Dive Brief:
- General Mills said net sales fell 5.2% to $3.79 billion in its third quarter, missing Wall Street's forecast of $3.82 billion, according to Reuters.
- Estimated net income attributable to the cereal, soup and yogurt maker was $357.8 million, or 61 cents per share in the quarter. It was $361.7 million, or 59 cents per share, in the same quarter a year ago. Excluding one-time items, the company earned 72 cents per share, beating the average analyst expectation by a cent.
- General Mills said third-quarter net sales for its North America Retail segment totaled $2.5 billion, down 7% from the prior year. The drop was led by double-digit declines in the U.S. Meals & Baking division — including Pillsbury, Old El Paso and Annie's brands —and its U.S. Yogurt operating unit. Organic net sales declined 8%.
Dive Insight:
General Mills, the maker of Chex, Nature Valley bars and Wheaties, has struggled along with other food giants as consumers shift toward products perceived as healthier and fresher and away from packaged products like cereal. The change has hit General Mills' bottom line hard: The most recent quarter was the company's seventh straight decline in sales, according to Reuters.
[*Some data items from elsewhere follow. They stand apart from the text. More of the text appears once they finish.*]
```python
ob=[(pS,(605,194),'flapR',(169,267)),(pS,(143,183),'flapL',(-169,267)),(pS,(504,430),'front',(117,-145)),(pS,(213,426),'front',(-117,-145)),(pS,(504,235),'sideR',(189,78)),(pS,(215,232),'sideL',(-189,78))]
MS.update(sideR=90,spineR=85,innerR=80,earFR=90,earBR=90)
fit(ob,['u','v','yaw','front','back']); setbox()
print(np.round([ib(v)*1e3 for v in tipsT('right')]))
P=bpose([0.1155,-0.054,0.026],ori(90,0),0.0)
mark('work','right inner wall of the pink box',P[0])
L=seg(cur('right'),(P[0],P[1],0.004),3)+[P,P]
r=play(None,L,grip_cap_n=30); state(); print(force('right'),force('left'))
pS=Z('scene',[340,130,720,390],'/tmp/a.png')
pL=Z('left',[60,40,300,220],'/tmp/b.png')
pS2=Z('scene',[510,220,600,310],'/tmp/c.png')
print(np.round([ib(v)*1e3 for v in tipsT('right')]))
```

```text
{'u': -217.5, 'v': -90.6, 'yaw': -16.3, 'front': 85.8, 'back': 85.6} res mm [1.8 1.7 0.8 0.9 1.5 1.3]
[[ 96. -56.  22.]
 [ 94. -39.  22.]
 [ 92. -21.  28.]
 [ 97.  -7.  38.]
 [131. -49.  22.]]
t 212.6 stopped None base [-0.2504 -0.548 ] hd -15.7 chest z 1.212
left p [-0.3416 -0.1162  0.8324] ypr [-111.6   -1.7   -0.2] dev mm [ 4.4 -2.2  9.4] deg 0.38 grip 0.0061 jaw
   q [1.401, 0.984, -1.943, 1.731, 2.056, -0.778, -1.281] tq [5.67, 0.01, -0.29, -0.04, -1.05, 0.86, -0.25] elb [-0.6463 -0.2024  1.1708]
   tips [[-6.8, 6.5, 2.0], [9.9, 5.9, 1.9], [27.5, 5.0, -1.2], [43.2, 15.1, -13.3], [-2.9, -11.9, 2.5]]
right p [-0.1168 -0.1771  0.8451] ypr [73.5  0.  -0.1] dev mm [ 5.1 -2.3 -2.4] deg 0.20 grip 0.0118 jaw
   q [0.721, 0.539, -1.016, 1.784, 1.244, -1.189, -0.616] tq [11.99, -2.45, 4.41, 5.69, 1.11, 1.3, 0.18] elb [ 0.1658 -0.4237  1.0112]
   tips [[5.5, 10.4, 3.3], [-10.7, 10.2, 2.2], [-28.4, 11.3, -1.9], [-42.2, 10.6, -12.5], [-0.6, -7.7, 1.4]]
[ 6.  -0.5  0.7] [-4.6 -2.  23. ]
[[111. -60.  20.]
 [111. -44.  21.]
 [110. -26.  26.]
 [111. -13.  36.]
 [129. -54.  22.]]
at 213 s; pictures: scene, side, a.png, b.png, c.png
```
For the company, the biggest impact has been in yogurt — about 13% of its sales — where Chobani overtook the company's Yoplait, the segment's long-established leader, to become the U.S.'s largest brand in the segment last year. General Mills needs the segment to be fixed to help reverse the drop in sales. Last year, it committed to overhauling 60% of the business to better align with consumer trends by adding new Greek varieties, flavors and organic options. But after posting a double-digit drop in the latest quarter, those initiatives are either still in their infancy, or the changes so far have not resonated with consumers. It could take several quarters before those efforts have a meaningful impact sales.
In order to remain competitive, the 151-year old Minnesota company has rapidly expanded into new growth areas popular with consumers, including the acquisition of organic foods maker Annie's in 2014. It's also invested in probiotic-startup Farmhouse Culture; Rhythm Superfoods, known for its kale, beet and broccoli chips, and D’s Naturals, a maker of low sugar plant-based No Cow protein bars and low-sugar, protein-infused nut butters.
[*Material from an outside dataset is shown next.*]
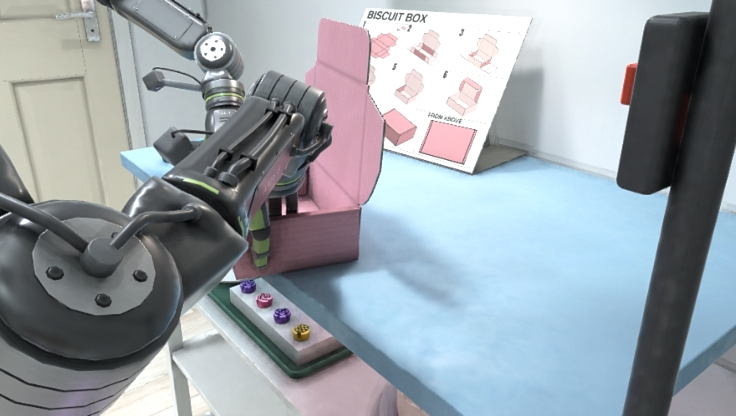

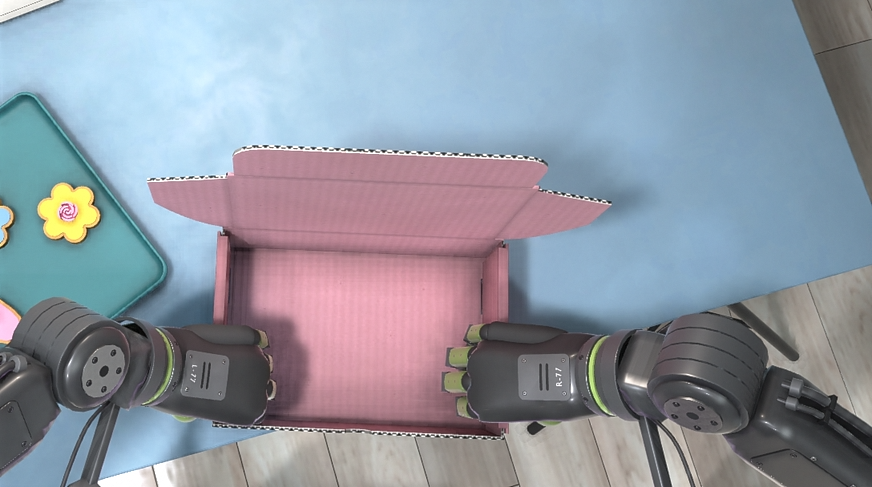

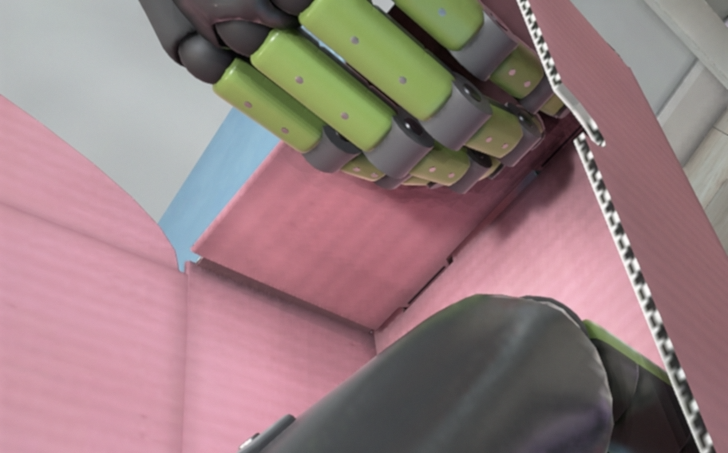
General Mills should continue investing in alternative products craved by the consumer, but it can't lose sight of the fact that its current roster of products are the key to its future, at least in the near term. For the food manufacturer to win back customers it should keep overhauling its roster of products — working to show the public that even though it's a $35 billion business it can also be healthy and compete with the trendy startups.